No clue what you're talking about.

"You also want to ignore the tax deduction when you misapply the rent-buy analysis. When someone brings up the fact that you are using the wrong analysis because you ignore the mortgage deduction benefit, you babble on about using the imputed rent theory, which again does not apply to the context of measuring rent cost against monthly purchase costs on a dollar-for-dollar comparison. Stop being so pig-headed and I'll stop correcting your mistakes."

Wrong again. The price-to-rent ratio is just that: the price-to-rent ratio.

* The price-rent ratio is the average cost of ownership divided by the received rent income (if buying to let) or the estimated rent that would be paid if renting (if buying to reside):

House Price-Rent ratio = House price / (Monthly Rent x 12)
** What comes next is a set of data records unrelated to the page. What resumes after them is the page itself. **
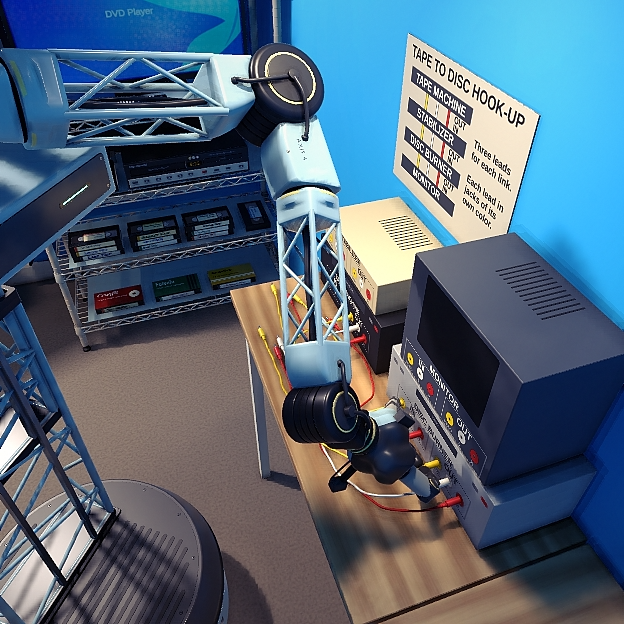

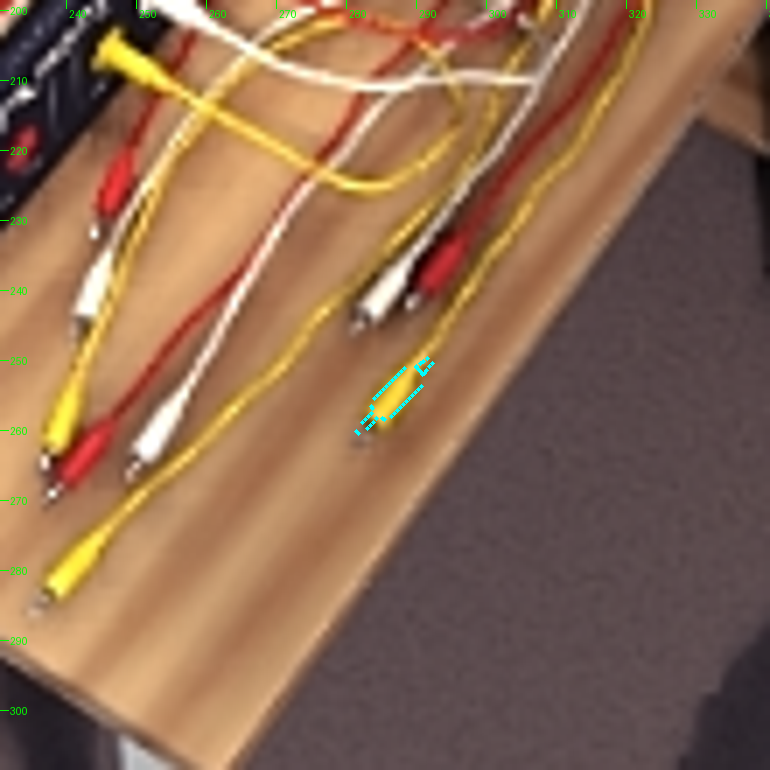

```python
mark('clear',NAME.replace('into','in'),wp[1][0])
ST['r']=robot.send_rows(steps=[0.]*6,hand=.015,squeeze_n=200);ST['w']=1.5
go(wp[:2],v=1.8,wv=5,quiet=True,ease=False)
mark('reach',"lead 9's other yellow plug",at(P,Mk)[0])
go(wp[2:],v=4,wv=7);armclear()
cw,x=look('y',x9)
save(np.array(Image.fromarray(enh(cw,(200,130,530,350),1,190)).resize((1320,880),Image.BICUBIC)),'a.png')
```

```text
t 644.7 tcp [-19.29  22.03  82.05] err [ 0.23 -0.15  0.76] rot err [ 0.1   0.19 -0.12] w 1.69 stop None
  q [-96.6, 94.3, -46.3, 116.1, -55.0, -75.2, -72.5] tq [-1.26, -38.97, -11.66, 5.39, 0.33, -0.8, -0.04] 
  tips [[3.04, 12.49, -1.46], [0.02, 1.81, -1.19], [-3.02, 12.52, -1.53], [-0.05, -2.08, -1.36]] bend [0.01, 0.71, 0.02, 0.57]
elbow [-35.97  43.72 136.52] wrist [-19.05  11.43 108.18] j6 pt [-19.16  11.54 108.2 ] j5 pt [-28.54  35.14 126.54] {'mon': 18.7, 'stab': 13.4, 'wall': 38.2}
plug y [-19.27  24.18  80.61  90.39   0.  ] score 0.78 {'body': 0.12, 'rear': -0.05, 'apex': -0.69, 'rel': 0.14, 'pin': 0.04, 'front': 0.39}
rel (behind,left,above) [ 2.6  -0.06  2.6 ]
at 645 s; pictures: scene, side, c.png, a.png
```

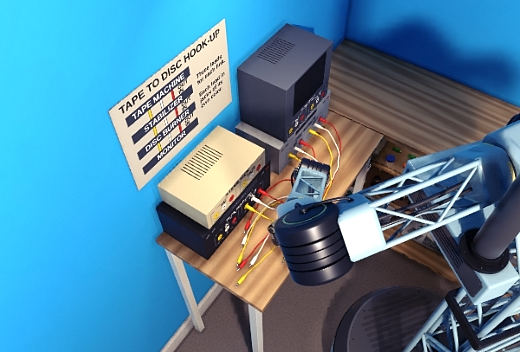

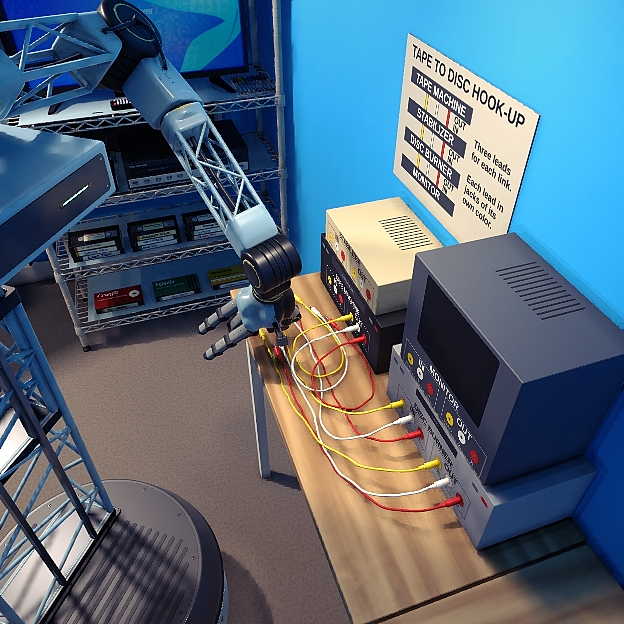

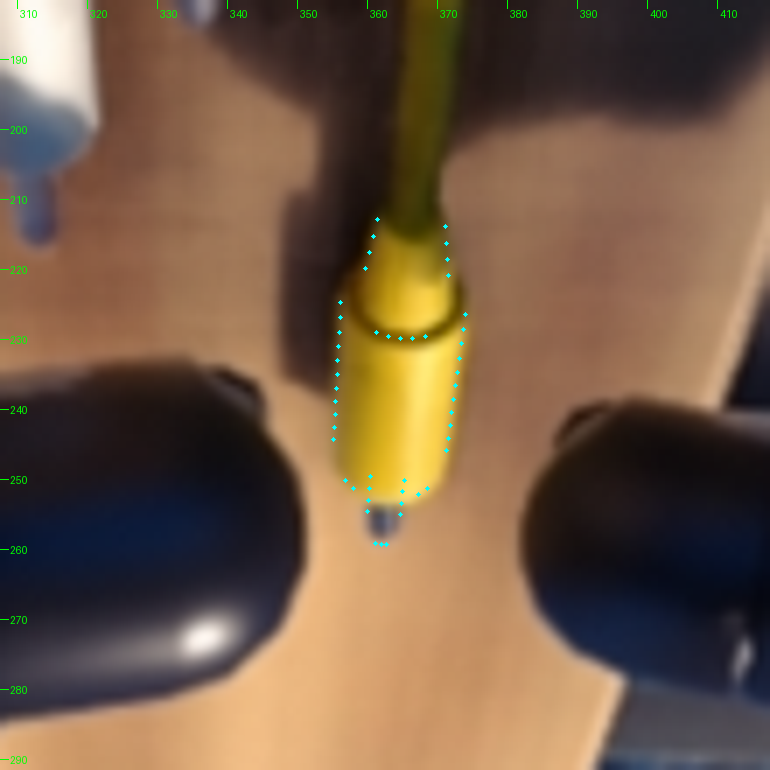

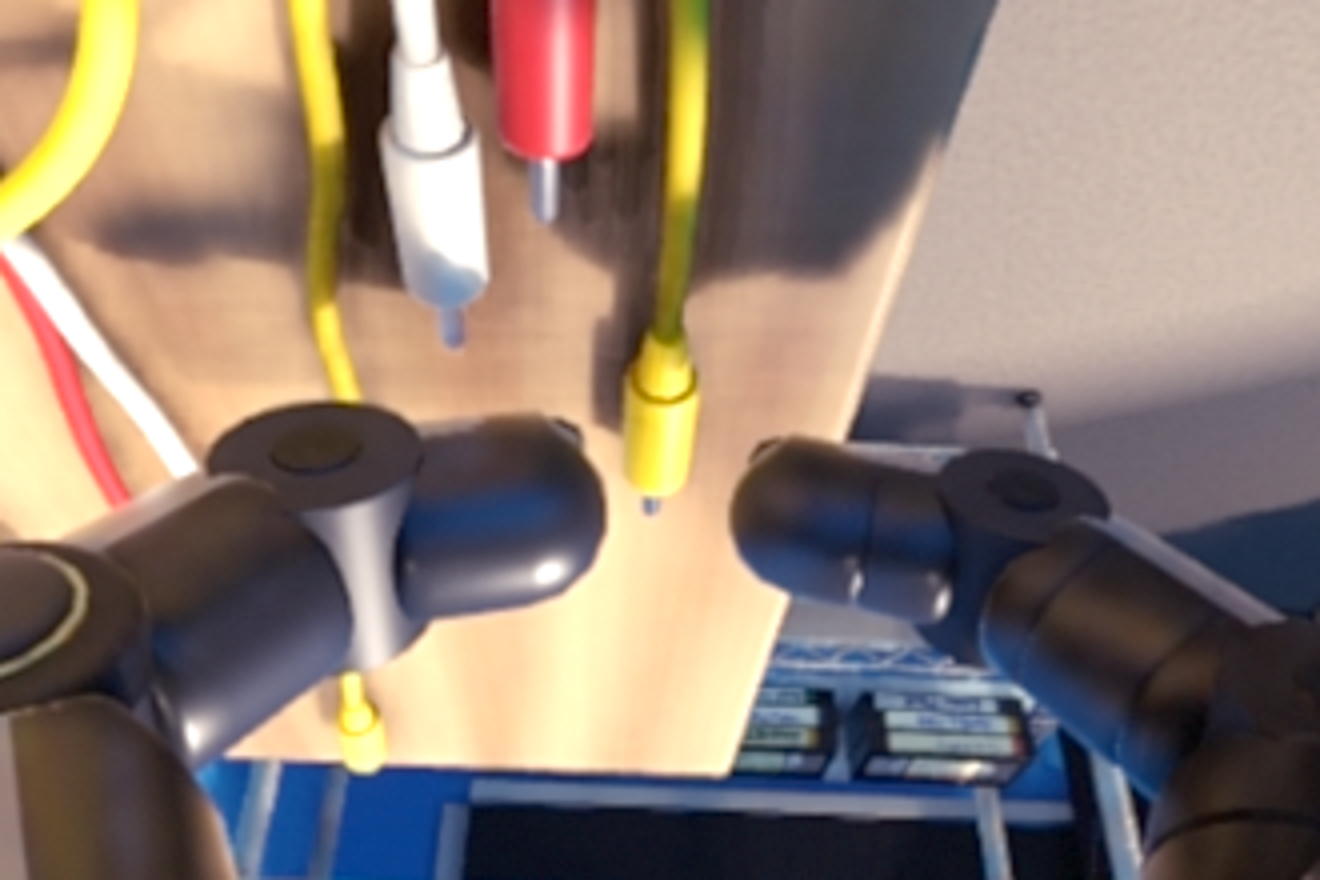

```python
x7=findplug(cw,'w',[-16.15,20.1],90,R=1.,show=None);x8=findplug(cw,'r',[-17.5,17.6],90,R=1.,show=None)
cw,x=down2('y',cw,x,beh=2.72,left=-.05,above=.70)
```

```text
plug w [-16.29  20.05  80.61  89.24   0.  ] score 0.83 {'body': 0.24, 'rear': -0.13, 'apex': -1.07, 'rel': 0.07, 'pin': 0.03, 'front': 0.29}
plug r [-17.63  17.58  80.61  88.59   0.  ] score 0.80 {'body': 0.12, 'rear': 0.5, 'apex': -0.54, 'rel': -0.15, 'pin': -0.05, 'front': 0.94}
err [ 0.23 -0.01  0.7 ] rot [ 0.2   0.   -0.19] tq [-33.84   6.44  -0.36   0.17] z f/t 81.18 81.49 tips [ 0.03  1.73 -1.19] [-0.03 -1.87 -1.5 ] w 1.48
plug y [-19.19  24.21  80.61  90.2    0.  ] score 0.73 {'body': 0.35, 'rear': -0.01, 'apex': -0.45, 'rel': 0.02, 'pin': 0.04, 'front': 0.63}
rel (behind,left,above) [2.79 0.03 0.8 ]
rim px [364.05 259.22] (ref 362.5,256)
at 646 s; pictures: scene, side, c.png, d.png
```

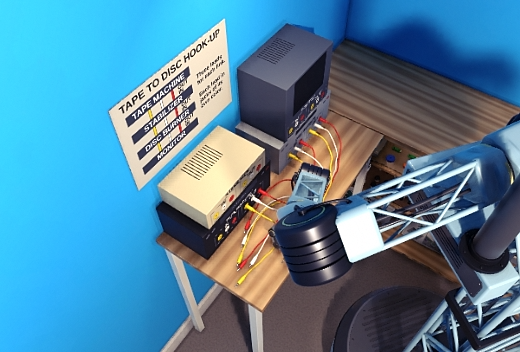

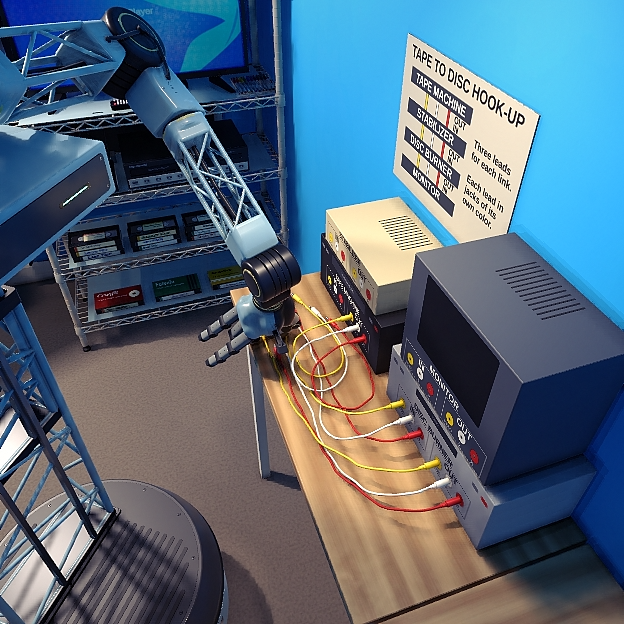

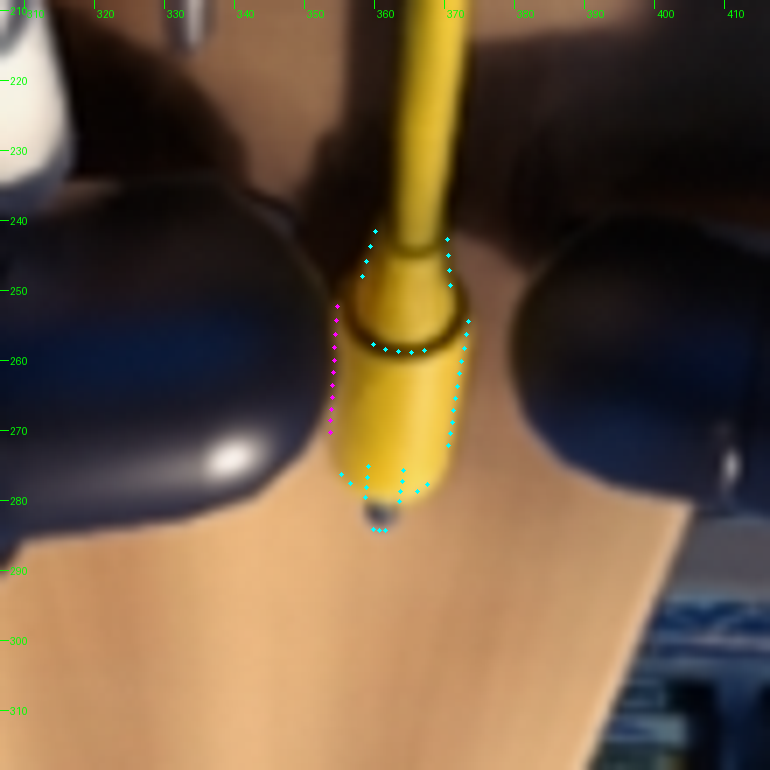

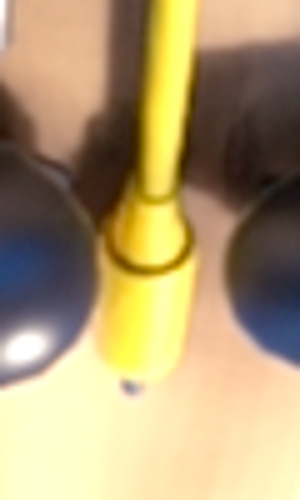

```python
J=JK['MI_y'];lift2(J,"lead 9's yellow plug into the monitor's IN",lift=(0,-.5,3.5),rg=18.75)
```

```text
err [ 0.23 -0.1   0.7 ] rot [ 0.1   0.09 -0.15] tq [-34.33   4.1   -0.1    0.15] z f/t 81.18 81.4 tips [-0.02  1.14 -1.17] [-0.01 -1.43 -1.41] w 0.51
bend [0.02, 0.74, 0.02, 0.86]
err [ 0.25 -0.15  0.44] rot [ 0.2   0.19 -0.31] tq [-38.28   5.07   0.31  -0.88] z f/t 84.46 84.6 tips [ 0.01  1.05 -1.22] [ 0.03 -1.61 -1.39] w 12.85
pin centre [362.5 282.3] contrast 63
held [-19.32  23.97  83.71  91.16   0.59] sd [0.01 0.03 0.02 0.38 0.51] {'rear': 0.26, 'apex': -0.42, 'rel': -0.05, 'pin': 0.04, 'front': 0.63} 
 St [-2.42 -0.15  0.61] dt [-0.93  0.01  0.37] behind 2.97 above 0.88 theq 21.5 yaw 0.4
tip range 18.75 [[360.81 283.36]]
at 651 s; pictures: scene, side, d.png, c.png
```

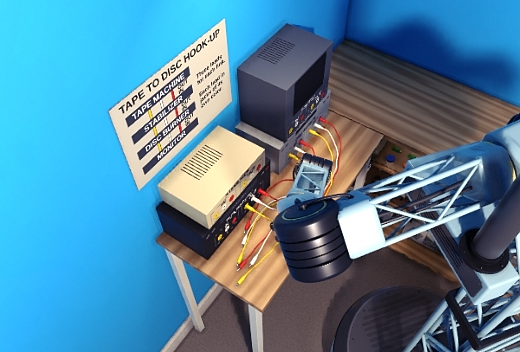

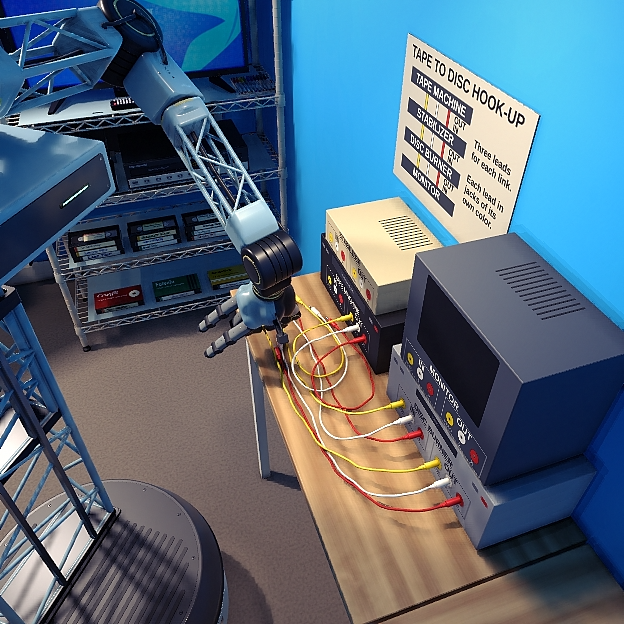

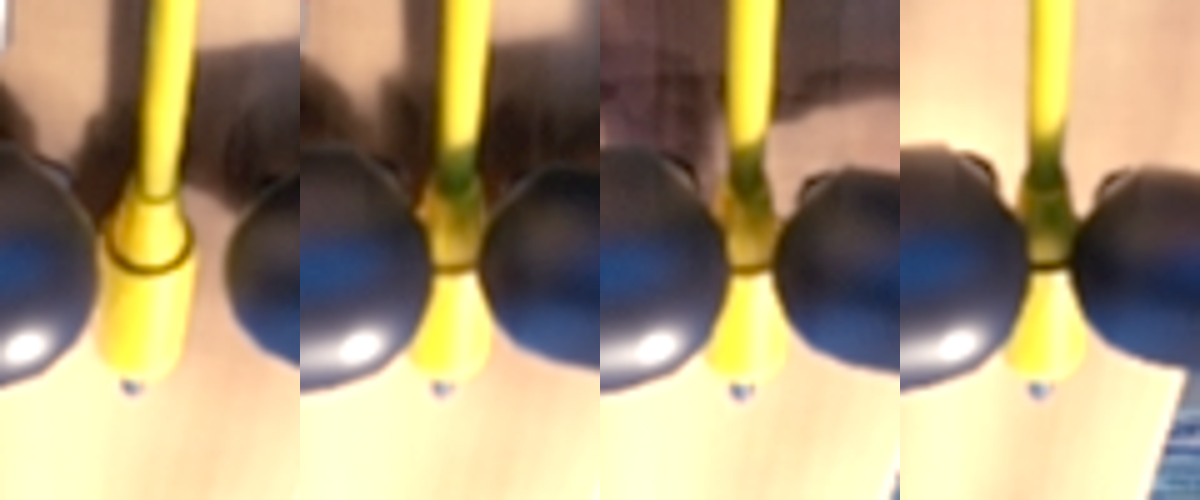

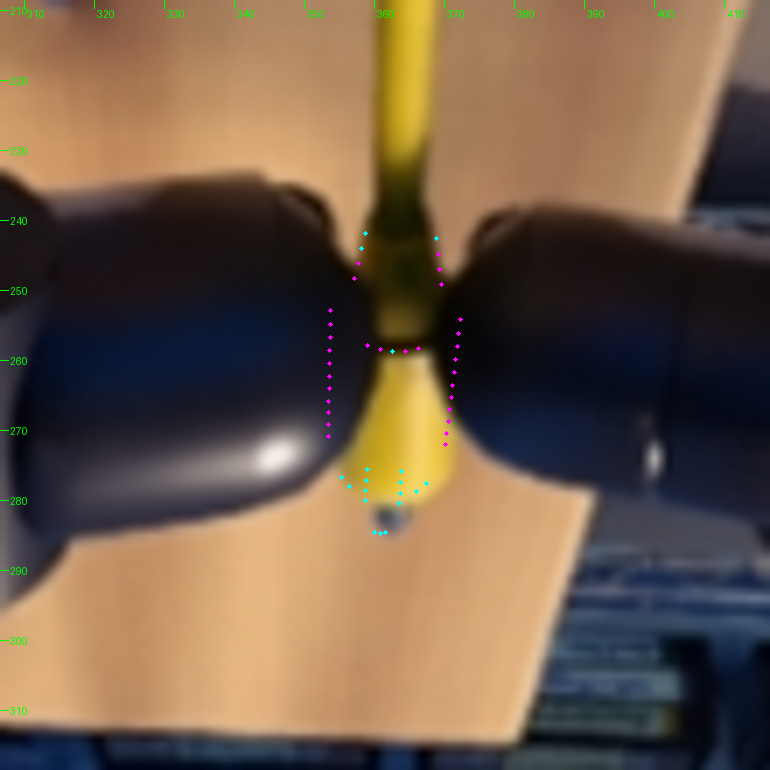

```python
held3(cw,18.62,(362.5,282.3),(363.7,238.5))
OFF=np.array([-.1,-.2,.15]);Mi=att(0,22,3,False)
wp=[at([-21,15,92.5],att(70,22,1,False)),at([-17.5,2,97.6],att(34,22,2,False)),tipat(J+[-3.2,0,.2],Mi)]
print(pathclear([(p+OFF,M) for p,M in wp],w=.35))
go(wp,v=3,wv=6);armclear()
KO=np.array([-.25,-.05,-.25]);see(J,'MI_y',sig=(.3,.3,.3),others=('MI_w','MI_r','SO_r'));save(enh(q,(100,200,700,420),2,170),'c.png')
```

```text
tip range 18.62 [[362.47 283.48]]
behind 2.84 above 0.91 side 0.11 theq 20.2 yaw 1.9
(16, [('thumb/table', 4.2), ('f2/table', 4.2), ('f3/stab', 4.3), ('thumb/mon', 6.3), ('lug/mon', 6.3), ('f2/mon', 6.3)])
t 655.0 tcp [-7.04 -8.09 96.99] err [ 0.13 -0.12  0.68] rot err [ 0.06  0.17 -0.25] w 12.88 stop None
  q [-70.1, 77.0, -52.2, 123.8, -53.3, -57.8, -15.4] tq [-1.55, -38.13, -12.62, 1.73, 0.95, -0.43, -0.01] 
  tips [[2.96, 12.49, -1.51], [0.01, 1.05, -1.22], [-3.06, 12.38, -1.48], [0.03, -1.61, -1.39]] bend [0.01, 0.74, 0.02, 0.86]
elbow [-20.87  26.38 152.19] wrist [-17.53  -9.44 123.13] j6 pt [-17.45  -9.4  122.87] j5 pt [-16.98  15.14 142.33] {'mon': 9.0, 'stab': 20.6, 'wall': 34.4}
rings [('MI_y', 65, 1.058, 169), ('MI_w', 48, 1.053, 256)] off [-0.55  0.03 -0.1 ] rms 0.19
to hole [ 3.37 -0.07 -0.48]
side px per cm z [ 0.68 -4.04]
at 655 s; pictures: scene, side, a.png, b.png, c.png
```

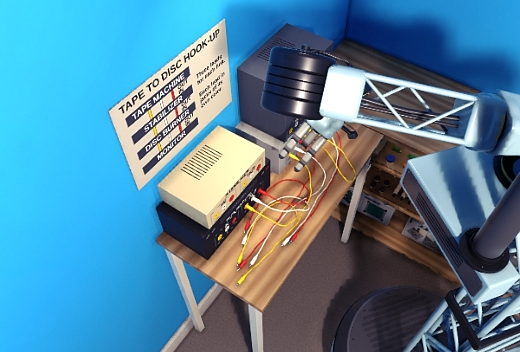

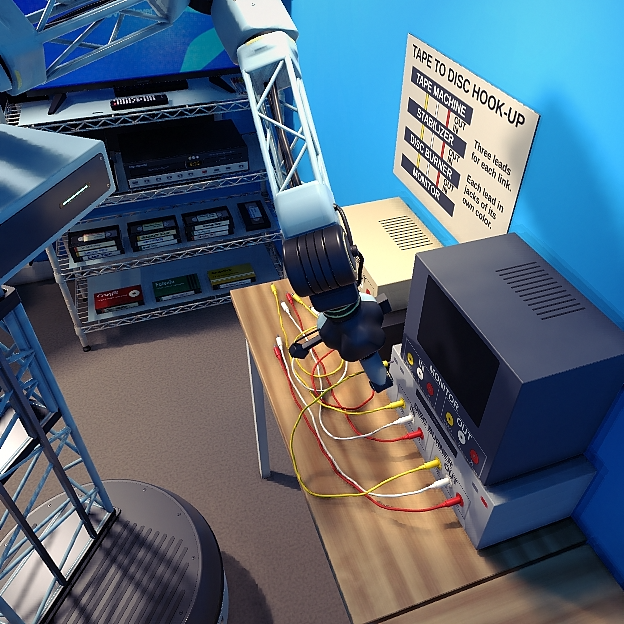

"The latter is often measured using the "owner's equivalent rent" numbers published by the Bureau of Labor Statistics. It can be viewed as the real estate equivalent of stocks' price-earnings ratio; in other terms it measures how much the buyer is paying for each dollar of received rent income (or dollar saved from rent spending). Rents, just like corporate and personal incomes, are generally tied very closely to supply and demand fundamentals; one rarely sees an unsustainable "rent bubble" (or "income bubble" for that matter). Therefore a rapid increase of home prices combined with a flat renting market can signal the onset of a bubble. The U.S. price-rent ratio was 18% higher than its long-run average as of October 2004 (Federal Reserve Bank of San Francisco report)."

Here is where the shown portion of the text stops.